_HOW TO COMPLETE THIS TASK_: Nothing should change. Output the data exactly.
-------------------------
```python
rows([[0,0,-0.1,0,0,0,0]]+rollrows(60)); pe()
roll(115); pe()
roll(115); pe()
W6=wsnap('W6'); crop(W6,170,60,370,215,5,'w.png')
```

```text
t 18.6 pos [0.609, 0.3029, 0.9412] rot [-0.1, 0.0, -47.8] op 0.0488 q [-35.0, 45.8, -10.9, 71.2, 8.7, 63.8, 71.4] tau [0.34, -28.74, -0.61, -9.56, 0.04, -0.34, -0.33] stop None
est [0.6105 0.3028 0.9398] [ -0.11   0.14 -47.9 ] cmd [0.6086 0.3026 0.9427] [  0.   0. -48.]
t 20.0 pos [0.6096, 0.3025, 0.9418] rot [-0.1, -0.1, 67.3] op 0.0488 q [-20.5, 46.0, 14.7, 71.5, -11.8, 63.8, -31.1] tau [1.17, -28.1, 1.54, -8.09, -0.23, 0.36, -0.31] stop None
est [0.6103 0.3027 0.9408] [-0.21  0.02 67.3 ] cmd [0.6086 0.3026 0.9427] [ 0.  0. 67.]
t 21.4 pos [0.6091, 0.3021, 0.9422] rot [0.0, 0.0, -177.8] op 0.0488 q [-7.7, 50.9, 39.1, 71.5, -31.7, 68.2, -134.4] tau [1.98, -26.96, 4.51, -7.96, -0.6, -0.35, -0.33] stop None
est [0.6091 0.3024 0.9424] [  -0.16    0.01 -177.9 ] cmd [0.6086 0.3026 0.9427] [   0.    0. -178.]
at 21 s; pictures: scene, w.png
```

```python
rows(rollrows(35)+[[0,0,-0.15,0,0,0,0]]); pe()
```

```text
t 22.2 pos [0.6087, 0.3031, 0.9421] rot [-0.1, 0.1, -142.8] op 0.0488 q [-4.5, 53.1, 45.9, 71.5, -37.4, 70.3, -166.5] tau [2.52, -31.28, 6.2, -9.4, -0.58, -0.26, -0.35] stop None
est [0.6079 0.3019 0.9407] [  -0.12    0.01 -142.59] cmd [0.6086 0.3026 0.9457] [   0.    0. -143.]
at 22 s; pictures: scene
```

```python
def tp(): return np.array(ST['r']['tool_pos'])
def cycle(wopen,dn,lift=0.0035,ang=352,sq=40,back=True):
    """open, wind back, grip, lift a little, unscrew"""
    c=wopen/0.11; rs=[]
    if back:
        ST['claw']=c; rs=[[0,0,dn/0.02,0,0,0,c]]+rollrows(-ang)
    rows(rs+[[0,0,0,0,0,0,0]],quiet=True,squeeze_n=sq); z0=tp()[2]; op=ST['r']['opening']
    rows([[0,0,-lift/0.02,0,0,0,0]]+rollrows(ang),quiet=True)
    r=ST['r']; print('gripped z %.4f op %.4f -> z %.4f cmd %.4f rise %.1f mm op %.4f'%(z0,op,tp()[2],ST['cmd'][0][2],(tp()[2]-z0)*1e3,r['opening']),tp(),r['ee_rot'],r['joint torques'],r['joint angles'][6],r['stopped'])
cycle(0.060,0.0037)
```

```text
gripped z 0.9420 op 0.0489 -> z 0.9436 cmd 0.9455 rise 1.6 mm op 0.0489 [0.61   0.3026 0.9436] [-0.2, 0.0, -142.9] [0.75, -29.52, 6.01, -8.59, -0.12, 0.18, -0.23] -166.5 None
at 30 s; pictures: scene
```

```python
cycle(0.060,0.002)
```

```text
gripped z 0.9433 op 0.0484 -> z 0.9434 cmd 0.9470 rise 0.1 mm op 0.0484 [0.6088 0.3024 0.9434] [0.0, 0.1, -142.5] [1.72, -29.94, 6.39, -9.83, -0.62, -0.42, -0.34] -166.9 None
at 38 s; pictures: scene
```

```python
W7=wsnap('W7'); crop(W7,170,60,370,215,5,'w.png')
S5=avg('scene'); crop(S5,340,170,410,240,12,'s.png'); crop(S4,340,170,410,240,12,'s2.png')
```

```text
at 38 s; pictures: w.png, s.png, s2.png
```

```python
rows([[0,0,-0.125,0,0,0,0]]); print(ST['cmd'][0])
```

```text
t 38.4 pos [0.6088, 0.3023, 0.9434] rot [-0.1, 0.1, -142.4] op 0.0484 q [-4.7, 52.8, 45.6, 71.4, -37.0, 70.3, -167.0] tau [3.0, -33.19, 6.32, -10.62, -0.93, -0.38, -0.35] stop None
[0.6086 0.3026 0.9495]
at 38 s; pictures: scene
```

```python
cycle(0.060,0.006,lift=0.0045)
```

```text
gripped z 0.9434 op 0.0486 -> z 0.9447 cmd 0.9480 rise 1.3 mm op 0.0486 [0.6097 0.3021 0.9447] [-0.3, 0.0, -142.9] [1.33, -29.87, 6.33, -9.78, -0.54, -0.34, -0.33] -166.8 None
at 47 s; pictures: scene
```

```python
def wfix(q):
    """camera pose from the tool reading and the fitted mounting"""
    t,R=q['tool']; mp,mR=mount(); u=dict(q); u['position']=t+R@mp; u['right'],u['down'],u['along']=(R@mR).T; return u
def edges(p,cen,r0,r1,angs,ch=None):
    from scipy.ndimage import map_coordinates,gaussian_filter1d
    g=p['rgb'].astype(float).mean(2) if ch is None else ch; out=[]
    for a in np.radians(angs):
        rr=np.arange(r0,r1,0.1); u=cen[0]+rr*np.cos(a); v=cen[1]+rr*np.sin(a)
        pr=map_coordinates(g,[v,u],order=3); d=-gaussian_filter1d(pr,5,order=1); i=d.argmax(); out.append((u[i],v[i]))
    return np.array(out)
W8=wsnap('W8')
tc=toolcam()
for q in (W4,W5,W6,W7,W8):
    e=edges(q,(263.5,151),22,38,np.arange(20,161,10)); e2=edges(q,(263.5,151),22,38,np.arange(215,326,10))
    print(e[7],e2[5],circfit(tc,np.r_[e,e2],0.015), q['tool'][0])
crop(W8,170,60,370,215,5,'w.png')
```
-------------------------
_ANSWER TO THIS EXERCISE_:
```python
rows([[0,0,-0.1,0,0,0,0]]+rollrows(60)); pe()
roll(115); pe()
roll(115); pe()
W6=wsnap('W6'); crop(W6,170,60,370,215,5,'w.png')
```

```text
t 18.6 pos [0.609, 0.3029, 0.9412] rot [-0.1, 0.0, -47.8] op 0.0488 q [-35.0, 45.8, -10.9, 71.2, 8.7, 63.8, 71.4] tau [0.34, -28.74, -0.61, -9.56, 0.04, -0.34, -0.33] stop None
est [0.6105 0.3028 0.9398] [ -0.11   0.14 -47.9 ] cmd [0.6086 0.3026 0.9427] [  0.   0. -48.]
t 20.0 pos [0.6096, 0.3025, 0.9418] rot [-0.1, -0.1, 67.3] op 0.0488 q [-20.5, 46.0, 14.7, 71.5, -11.8, 63.8, -31.1] tau [1.17, -28.1, 1.54, -8.09, -0.23, 0.36, -0.31] stop None
est [0.6103 0.3027 0.9408] [-0.21  0.02 67.3 ] cmd [0.6086 0.3026 0.9427] [ 0.  0. 67.]
t 21.4 pos [0.6091, 0.3021, 0.9422] rot [0.0, 0.0, -177.8] op 0.0488 q [-7.7, 50.9, 39.1, 71.5, -31.7, 68.2, -134.4] tau [1.98, -26.96, 4.51, -7.96, -0.6, -0.35, -0.33] stop None
est [0.6091 0.3024 0.9424] [  -0.16    0.01 -177.9 ] cmd [0.6086 0.3026 0.9427] [   0.    0. -178.]
at 21 s; pictures: scene, w.png
```

```python
rows(rollrows(35)+[[0,0,-0.15,0,0,0,0]]); pe()
```

```text
t 22.2 pos [0.6087, 0.3031, 0.9421] rot [-0.1, 0.1, -142.8] op 0.0488 q [-4.5, 53.1, 45.9, 71.5, -37.4, 70.3, -166.5] tau [2.52, -31.28, 6.2, -9.4, -0.58, -0.26, -0.35] stop None
est [0.6079 0.3019 0.9407] [  -0.12    0.01 -142.59] cmd [0.6086 0.3026 0.9457] [   0.    0. -143.]
at 22 s; pictures: scene
```

```python
def tp(): return np.array(ST['r']['tool_pos'])
def cycle(wopen,dn,lift=0.0035,ang=352,sq=40,back=True):
    """open, wind back, grip, lift a little, unscrew"""
    c=wopen/0.11; rs=[]
    if back:
        ST['claw']=c; rs=[[0,0,dn/0.02,0,0,0,c]]+rollrows(-ang)
    rows(rs+[[0,0,0,0,0,0,0]],quiet=True,squeeze_n=sq); z0=tp()[2]; op=ST['r']['opening']
    rows([[0,0,-lift/0.02,0,0,0,0]]+rollrows(ang),quiet=True)
    r=ST['r']; print('gripped z %.4f op %.4f -> z %.4f cmd %.4f rise %.1f mm op %.4f'%(z0,op,tp()[2],ST['cmd'][0][2],(tp()[2]-z0)*1e3,r['opening']),tp(),r['ee_rot'],r['joint torques'],r['joint angles'][6],r['stopped'])
cycle(0.060,0.0037)
```

```text
gripped z 0.9420 op 0.0489 -> z 0.9436 cmd 0.9455 rise 1.6 mm op 0.0489 [0.61   0.3026 0.9436] [-0.2, 0.0, -142.9] [0.75, -29.52, 6.01, -8.59, -0.12, 0.18, -0.23] -166.5 None
at 30 s; pictures: scene
```

```python
cycle(0.060,0.002)
```

```text
gripped z 0.9433 op 0.0484 -> z 0.9434 cmd 0.9470 rise 0.1 mm op 0.0484 [0.6088 0.3024 0.9434] [0.0, 0.1, -142.5] [1.72, -29.94, 6.39, -9.83, -0.62, -0.42, -0.34] -166.9 None
at 38 s; pictures: scene
```

```python
W7=wsnap('W7'); crop(W7,170,60,370,215,5,'w.png')
S5=avg('scene'); crop(S5,340,170,410,240,12,'s.png'); crop(S4,340,170,410,240,12,'s2.png')
```

```text
at 38 s; pictures: w.png, s.png, s2.png
```

```python
rows([[0,0,-0.125,0,0,0,0]]); print(ST['cmd'][0])
```

```text
t 38.4 pos [0.6088, 0.3023, 0.9434] rot [-0.1, 0.1, -142.4] op 0.0484 q [-4.7, 52.8, 45.6, 71.4, -37.0, 70.3, -167.0] tau [3.0, -33.19, 6.32, -10.62, -0.93, -0.38, -0.35] stop None
[0.6086 0.3026 0.9495]
at 38 s; pictures: scene
```

```python
cycle(0.060,0.006,lift=0.0045)
```

```text
gripped z 0.9434 op 0.0486 -> z 0.9447 cmd 0.9480 rise 1.3 mm op 0.0486 [0.6097 0.3021 0.9447] [-0.3, 0.0, -142.9] [1.33, -29.87, 6.33, -9.78, -0.54, -0.34, -0.33] -166.8 None
at 47 s; pictures: scene
```

```python
def wfix(q):
    """camera pose from the tool reading and the fitted mounting"""
    t,R=q['tool']; mp,mR=mount(); u=dict(q); u['position']=t+R@mp; u['right'],u['down'],u['along']=(R@mR).T; return u
def edges(p,cen,r0,r1,angs,ch=None):
    from scipy.ndimage import map_coordinates,gaussian_filter1d
    g=p['rgb'].astype(float).mean(2) if ch is None else ch; out=[]
    for a in np.radians(angs):
        rr=np.arange(r0,r1,0.1); u=cen[0]+rr*np.cos(a); v=cen[1]+rr*np.sin(a)
        pr=map_coordinates(g,[v,u],order=3); d=-gaussian_filter1d(pr,5,order=1); i=d.argmax(); out.append((u[i],v[i]))
    return np.array(out)
W8=wsnap('W8')
tc=toolcam()
for q in (W4,W5,W6,W7,W8):
    e=edges(q,(263.5,151),22,38,np.arange(20,161,10)); e2=edges(q,(263.5,151),22,38,np.arange(215,326,10))
    print(e[7],e2[5],circfit(tc,np.r_[e,e2],0.015), q['tool'][0])
crop(W8,170,60,370,215,5,'w.png')
```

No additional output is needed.